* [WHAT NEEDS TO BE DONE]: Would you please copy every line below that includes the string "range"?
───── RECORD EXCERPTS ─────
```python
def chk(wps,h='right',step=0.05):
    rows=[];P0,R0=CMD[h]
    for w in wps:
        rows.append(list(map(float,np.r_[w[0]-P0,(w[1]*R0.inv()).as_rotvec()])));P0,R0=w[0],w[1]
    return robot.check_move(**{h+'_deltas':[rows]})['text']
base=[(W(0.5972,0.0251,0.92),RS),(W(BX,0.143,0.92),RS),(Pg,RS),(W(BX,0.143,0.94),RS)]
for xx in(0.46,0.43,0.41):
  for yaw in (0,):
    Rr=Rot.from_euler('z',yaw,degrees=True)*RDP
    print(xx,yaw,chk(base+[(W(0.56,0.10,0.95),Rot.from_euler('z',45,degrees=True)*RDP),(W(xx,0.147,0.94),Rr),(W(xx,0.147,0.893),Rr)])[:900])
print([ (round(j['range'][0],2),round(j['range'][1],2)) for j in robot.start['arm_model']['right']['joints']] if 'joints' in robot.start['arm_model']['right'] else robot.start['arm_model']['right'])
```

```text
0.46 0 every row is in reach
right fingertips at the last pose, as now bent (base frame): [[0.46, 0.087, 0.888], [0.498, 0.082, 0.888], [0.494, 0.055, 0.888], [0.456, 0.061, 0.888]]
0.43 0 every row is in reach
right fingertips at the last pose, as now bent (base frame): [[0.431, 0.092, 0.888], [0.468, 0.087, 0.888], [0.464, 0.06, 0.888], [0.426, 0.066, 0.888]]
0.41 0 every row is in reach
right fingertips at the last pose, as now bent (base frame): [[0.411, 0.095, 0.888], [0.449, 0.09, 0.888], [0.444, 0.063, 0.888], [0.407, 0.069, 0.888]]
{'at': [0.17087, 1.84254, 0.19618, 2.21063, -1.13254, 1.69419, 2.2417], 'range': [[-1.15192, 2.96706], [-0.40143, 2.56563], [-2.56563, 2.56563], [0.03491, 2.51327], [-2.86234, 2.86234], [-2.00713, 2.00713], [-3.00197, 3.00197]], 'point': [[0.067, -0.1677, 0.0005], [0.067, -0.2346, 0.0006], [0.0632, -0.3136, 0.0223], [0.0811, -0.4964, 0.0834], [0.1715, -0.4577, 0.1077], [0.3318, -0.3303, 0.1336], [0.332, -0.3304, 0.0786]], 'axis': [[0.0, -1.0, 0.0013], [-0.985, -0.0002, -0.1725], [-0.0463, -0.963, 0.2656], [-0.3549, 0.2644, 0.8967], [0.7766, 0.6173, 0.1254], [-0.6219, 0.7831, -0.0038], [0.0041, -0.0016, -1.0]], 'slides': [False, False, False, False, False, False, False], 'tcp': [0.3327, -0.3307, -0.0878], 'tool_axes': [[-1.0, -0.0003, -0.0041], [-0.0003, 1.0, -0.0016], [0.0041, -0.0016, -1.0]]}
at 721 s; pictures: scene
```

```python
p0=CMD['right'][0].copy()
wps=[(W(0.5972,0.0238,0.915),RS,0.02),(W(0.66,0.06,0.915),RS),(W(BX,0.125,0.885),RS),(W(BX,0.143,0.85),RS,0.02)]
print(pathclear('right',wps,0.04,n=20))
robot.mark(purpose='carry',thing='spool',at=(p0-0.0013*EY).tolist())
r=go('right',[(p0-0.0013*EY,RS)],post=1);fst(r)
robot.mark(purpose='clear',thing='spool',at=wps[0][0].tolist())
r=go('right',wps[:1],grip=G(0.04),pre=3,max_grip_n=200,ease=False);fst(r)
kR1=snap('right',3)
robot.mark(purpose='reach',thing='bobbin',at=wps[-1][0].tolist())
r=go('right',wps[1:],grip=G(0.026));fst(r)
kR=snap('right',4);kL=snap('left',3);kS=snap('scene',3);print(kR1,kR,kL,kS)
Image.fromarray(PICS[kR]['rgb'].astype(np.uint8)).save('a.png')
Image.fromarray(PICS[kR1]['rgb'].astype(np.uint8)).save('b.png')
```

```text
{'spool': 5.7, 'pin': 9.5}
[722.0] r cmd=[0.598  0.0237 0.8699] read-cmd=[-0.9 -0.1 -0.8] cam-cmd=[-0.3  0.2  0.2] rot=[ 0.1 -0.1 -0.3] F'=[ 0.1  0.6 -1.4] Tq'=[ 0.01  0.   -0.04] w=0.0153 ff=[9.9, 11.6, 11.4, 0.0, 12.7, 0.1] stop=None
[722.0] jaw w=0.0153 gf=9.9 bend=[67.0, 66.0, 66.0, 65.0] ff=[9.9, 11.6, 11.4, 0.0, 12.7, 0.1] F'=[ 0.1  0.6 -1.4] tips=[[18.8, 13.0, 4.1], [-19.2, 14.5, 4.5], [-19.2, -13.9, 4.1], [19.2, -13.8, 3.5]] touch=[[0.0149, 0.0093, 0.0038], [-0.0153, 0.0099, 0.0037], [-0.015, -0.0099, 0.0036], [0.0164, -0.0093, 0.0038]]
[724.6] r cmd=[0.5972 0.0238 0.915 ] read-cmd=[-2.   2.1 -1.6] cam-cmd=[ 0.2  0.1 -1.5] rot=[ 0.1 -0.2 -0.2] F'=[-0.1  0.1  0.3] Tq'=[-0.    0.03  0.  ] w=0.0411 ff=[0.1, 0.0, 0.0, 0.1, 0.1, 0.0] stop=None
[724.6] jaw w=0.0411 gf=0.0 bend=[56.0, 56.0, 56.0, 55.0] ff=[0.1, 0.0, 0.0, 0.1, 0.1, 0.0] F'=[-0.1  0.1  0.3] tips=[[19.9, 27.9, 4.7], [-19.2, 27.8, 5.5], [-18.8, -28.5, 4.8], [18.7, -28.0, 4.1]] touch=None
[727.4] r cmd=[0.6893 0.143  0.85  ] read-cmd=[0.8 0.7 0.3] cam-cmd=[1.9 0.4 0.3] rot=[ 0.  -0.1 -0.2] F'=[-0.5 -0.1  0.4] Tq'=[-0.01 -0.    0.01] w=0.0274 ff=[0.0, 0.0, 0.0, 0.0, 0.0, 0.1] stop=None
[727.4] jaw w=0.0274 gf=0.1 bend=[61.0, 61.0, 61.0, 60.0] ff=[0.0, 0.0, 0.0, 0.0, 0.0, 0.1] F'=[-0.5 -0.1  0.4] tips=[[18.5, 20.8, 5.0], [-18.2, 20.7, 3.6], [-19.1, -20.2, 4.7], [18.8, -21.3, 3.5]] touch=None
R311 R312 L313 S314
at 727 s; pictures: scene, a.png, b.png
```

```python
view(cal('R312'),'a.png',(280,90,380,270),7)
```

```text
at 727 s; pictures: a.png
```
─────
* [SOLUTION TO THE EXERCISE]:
print([ (round(j['range'][0],2),round(j['range'][1],2)) for j in robot.start['arm_model']['right']['joints']] if 'joints' in robot.start['arm_model']['right'] else robot.start['arm_model']['right'])
{'at': [0.17087, 1.84254, 0.19618, 2.21063, -1.13254, 1.69419, 2.2417], 'range': [[-1.15192, 2.96706], [-0.40143, 2.56563], [-2.56563, 2.56563], [0.03491, 2.51327], [-2.86234, 2.86234], [-2.00713, 2.00713], [-3.00197, 3.00197]], 'point': [[0.067, -0.1677, 0.0005], [0.067, -0.2346, 0.0006], [0.0632, -0.3136, 0.0223], [0.0811, -0.4964, 0.0834], [0.1715, -0.4577, 0.1077], [0.3318, -0.3303, 0.1336], [0.332, -0.3304, 0.0786]], 'axis': [[0.0, -1.0, 0.0013], [-0.985, -0.0002, -0.1725], [-0.0463, -0.963, 0.2656], [-0.3549, 0.2644, 0.8967], [0.7766, 0.6173, 0.1254], [-0.6219, 0.7831, -0.0038], [0.0041, -0.0016, -1.0]], 'slides': [False, False, False, False, False, False, False], 'tcp': [0.3327, -0.3307, -0.0878], 'tool_axes': [[-1.0, -0.0003, -0.0041], [-0.0003, 1.0, -0.0016], [0.0041, -0.0016, -1.0]]}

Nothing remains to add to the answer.